Dann als er zur Tür blickte kam die Erkenntnis.
Er war da. Gevatter Tod stand in der Tür, sofern man das über ihn sagen konnte. Er sah nicht furchterregend aus, Der Tod war einfach nur da, aber er stand nicht, er hatte keine gewöhnlichen Beine. Er schwebte vorwärts und fror mitten in seiner Bewegung ein. Er sah dem alten Mann in die Augen. Gevatter Tod sah sein Leben, er sah seine Missetaten und auch die Momente, die ihn wirklich ausmachten, die guten Taten, dieser Mann tat viele.

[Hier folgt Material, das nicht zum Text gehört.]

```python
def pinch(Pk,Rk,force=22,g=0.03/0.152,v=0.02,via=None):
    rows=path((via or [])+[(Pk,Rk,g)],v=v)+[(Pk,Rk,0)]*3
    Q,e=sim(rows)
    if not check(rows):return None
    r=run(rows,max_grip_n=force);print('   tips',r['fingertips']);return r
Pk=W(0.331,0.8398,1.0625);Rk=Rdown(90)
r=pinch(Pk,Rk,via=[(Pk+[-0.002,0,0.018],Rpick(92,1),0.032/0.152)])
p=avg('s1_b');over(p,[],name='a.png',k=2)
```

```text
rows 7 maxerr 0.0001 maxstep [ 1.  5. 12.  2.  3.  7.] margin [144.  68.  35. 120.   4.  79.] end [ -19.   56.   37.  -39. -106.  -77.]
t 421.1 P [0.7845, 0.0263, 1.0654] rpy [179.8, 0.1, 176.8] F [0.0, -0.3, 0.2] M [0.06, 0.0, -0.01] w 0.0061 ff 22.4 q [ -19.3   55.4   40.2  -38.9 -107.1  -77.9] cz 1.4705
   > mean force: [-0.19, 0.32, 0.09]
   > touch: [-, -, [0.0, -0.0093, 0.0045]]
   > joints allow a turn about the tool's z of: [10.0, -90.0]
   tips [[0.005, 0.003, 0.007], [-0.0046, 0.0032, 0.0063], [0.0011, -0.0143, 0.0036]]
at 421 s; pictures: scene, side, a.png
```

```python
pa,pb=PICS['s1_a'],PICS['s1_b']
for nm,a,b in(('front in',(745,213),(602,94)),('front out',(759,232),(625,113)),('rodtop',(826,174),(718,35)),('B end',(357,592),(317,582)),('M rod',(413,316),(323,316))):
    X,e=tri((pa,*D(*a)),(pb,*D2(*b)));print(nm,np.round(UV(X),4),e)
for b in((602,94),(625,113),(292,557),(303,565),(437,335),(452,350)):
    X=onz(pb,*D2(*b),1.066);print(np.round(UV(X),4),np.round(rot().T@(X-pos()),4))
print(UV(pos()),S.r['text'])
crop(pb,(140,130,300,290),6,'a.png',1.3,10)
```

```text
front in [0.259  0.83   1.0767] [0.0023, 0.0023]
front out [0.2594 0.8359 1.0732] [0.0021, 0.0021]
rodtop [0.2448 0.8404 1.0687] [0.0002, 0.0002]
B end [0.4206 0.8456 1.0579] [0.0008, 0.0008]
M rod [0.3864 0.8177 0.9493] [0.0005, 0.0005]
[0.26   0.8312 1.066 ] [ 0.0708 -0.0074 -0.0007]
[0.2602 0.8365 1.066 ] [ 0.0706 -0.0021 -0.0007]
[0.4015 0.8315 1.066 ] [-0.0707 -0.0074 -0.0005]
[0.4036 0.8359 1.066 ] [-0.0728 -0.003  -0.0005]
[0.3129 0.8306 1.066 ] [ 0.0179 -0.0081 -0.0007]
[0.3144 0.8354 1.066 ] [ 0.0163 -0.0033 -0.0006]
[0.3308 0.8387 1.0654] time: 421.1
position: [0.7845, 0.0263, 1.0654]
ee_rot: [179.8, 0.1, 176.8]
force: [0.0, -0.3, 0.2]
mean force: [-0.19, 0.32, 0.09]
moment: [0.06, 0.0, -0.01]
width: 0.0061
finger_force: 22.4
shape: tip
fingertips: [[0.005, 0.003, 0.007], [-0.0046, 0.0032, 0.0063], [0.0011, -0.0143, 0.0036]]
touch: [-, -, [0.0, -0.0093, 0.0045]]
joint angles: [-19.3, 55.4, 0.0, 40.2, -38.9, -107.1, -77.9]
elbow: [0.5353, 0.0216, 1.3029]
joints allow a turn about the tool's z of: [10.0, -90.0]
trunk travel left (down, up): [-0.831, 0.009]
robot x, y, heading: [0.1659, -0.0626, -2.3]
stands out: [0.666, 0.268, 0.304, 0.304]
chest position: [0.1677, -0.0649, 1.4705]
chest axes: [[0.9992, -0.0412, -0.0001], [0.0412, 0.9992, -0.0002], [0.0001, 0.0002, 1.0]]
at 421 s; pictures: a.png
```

Der Körper des Greises war nicht mehr gefährlich, doch in seiner einnehmenden Ausstrahlung konnte man merken was für ein Mann er einmal war. Auch im Anblick von Gevatter Tod blieb er stark, denn er wusste, dass es Zeit war. Langsam beugte der Tod sich über ihn und hüllte ihn ein in ein wohliges Nichts, versteckt unter seinem Anschein und da lebte der alte Mann noch einmal, er sah seine Sohn, seine Enkel und seine Familie, er sah den Bettler, dem er ein Zuhause gab, sein erstes Treffen mit seiner Frau und all die Menschen, die ihm dankbar wahren. Der Todesschlaf sollte etwas schmerzloses sein und weil der alte Mann mehr Gutes tat als Böses, war der Tod barmherzig und zeigte ihm seine schlechten Taten nicht. Einen letzten Augenblick blickte er um sich, dann umschlang ihn Freund Hein und verschwand mit ihm dorthin, wo das danach sein sollte, dort, wo er hoffte, sie wiederzusehen.
In seinem Zimmer hörte man nur mehr das Tropfen einer Infusion, und man sah auf dem schimmernden Bildschirm nur mehr eine Linie, die sich kaum mehr bewegte, bis sie schließlich stoppte und der Ton des EKGs ins Nichts schrillte.